These cases illustrate that California law is unclear on whether a guarantor is entitled to notice. Further, no California court has determined what must be contained in a notice before it is valid. Where another state's law is unclear or undecided, we assume its law to be the same as ours and apply Nebraska's law to the dispute. 16 Am. Jur. 2d Conflicts of Law 78 (1979). Therefore, the trial court did not err in applying Nebraska law.

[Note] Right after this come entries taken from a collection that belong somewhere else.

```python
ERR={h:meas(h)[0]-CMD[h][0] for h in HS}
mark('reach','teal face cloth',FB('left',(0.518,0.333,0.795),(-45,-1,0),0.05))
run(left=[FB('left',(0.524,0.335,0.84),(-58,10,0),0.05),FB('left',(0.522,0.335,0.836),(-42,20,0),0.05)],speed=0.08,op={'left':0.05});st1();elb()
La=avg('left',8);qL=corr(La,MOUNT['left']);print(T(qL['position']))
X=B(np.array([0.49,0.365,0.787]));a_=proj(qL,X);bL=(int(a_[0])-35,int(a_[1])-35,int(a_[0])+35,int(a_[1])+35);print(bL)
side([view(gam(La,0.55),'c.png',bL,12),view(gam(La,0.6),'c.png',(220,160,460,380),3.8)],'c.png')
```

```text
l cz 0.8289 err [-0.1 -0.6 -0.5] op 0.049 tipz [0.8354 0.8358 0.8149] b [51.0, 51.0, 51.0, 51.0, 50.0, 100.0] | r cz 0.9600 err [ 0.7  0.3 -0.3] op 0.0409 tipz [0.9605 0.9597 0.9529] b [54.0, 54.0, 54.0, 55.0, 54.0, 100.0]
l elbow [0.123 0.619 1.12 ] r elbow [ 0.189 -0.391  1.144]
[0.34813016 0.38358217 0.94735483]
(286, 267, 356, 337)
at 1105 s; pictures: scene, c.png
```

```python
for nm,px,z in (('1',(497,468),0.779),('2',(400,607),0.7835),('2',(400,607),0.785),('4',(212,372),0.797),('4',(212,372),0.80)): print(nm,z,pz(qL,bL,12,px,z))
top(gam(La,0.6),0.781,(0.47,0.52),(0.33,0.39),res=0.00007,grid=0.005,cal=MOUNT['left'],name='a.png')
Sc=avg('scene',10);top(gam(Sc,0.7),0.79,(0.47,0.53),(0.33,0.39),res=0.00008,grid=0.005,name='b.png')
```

Nebraska law is clear. A guarantor is a debtor entitled to receive notice under Neb. U.C.C. 9-504 (3) (Reissue 1980). General Electric Credit Corp. v. Lewis, 230 Neb. 429, 432 N.W.2d 27 (1988); Deutsche Credit Corp. v. Hi-Bo Farms, Inc., 224 Neb. 463, 398 N.W.2d 693 (1987); First Nat. Bank Trust Co. v. Hughes, 214 Neb. 42, 332 N.W.2d 674 (1983). Reasonable notice of the sale of collateral is a prerequisite to collection of a deficiency judgment against the debtor. General Electric Credit Corp. v. Lewis, supra; Deutsche Credit Corp. v. Hi-Bo Farms, Inc., supra; First Nat. Bank Trust Co. v. Hughes, supra. To be reasonable, the notice must inform the guarantor of his potential liability for a deficiency on the sale of collateral after the principal debtor's default. General Electric Credit Corp. v. Lewis, supra; Deutsche Credit Corp. v. Hi-Bo Farms, Inc., supra; First Nat. Bank Trust Co. v. Hughes, supra.
Separate notices were sent to the primary debtor and the guarantors; however, the notice to the Bennetts states it was sent "pursuant to the Security Agreement between you and American Honda Finance Corporation." The notice made no reference to the guaranty agreement signed by the Bennetts. The notice received by the Bennetts referred only to collateral in the form of motorcycles and power equipment repossessed from "you." From the notice, it is clear the "you" referred to is Bennett's Gun Cycle, not Ronald and Shirley Bennett. Nor does the notice give any indication that the Bennetts may be held liable for any deficiency which results from the sale. Therefore, this notice was deficient as a matter of law.
AHFC also claims the Bennetts should be estopped from raising the sufficiency of the notice because, as officers of the debtor corporation, they knew Bennett's Gun Cycle would not be able to satisfy any deficiency which resulted from the private sale. We can find no authority in Nebraska law to support such a claim. Further, AHFC does not cite to any authority which supports its contention. Therefore, we find this assignment of error to be without merit.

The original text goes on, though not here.